Weiße Zähne, frischer Atem, gesünderes Zahnfleisch; dem Ritual des Ölziehens werden viele positive Effekte nachgesagt. Es soll obendrein entgiftend wirken, Kopfschmerzen mildern und sogar Herz-, Kreislaufprobleme lindern. Wissenschaftlich belegt ist davon allerdings nichts. Trotzdem ist die uralte, ayurvedische Methode, bei der ein Esslöffel Sesam-, Oliven-, Kokos- oder Sonnenblumenöl für 10 bis 15 Minuten durch die Zähne gezogen und dann ausgespuckt wird, seit letztem Sommer im wahrsten Sinne des Wortes wieder in aller Munde.
Bei solch vielversprechenden Aussichten musste ich Ölziehen natürlich ausprobieren. Das einzige Öl, das ich für den ersten Versuch zuhause hatte, war allerdings leider die kaltgepresste Olivenvariante, die gerade am Morgen für einen cornflakesverwöhnten Gaumen eine echte Herausforderung darstellt. Nach fünf Minuten musste ich die Spontanaktion abbrechen und doppelt so lang Zähne putzen wie sonst. Doch die Aussicht auf ein strahlend weißes Lächeln ganz ohne Chemie motivierte mich dazu, das Experiment mindestens zwei Wochen lang durchzuziehen.
Um das Ganze schon mal geschmacklich reizvoller zu gestalten, habe ich mir für die Fortsetzung im Reformhaus Kokosöl besorgt. Und siehe da, das Ölziehen wurde beim zweiten Versuch schon minimal angenehmer. An die fettige Konsistenz hatte ich mich nach drei weiteren Tagen gewöhnt, bis ich mich plötzlich sogar auf den Esslöffel am Morgen gefreut habe. Das lag aber nicht am neuen Hollywood-reifen Strahlegrinsen, sondern an dem Ritual selbst.

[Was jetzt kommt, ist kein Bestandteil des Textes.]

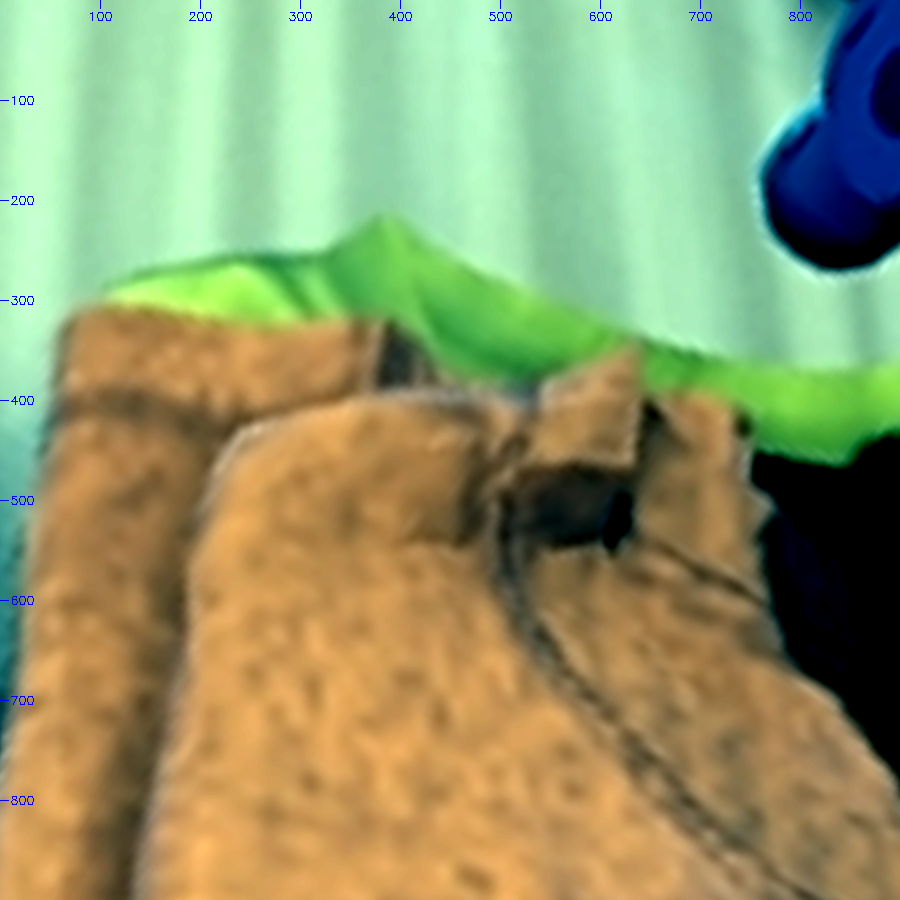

Das Ölziehen selbst versetzt mich am Morgen nämlich tatsächlich in einen so entspannten Zustand, wie es bisher nur Meditation geschafft hat.

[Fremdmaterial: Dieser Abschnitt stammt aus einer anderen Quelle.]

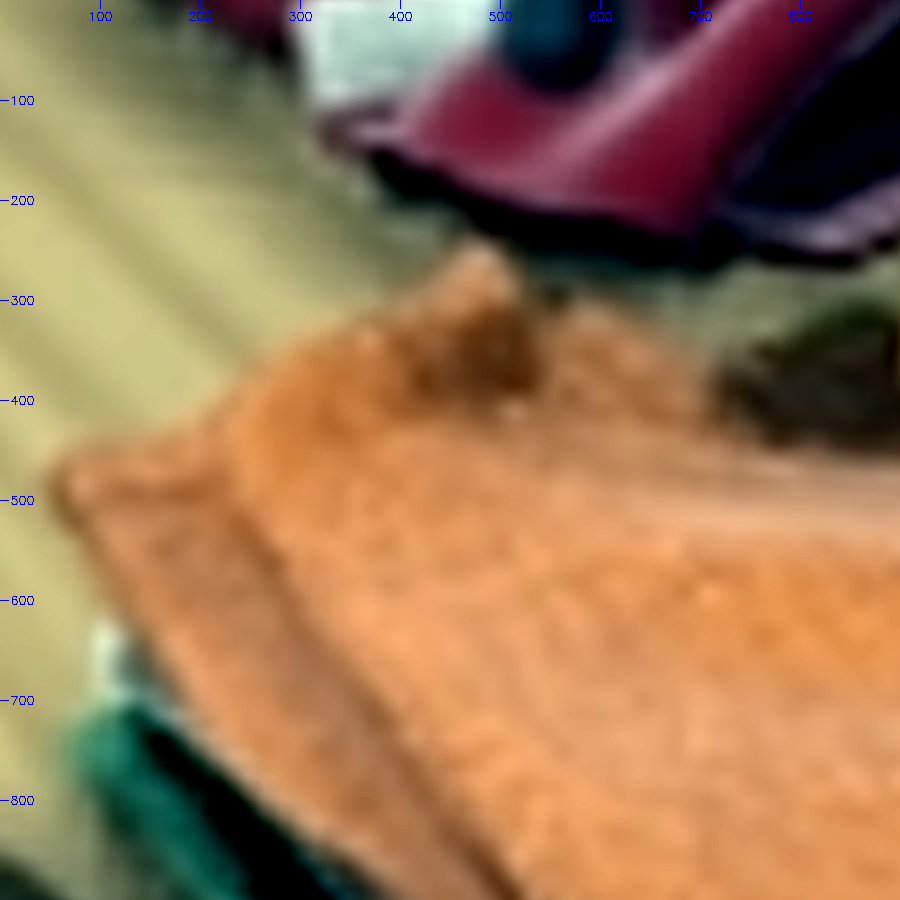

Aus irgendeinem Grund konnte ich die Achtsamkeits- und Konzentrationsübungen aber nie so gut in meinen Alltag integrieren. Deswegen bringt mich nun Ölziehen am Morgen zum Zen, denn während ich die Flüssigkeit langsam zwischen Wange und Wange hin und her bewege, sie an meinen Zähnen und meiner Zunge entlang gleitet, komme ich tatsächlich für eine viertel Stunde zur Ruhe. Den positiven Einfluss auf meine Mundhygiene nehme ich gerne in Kauf.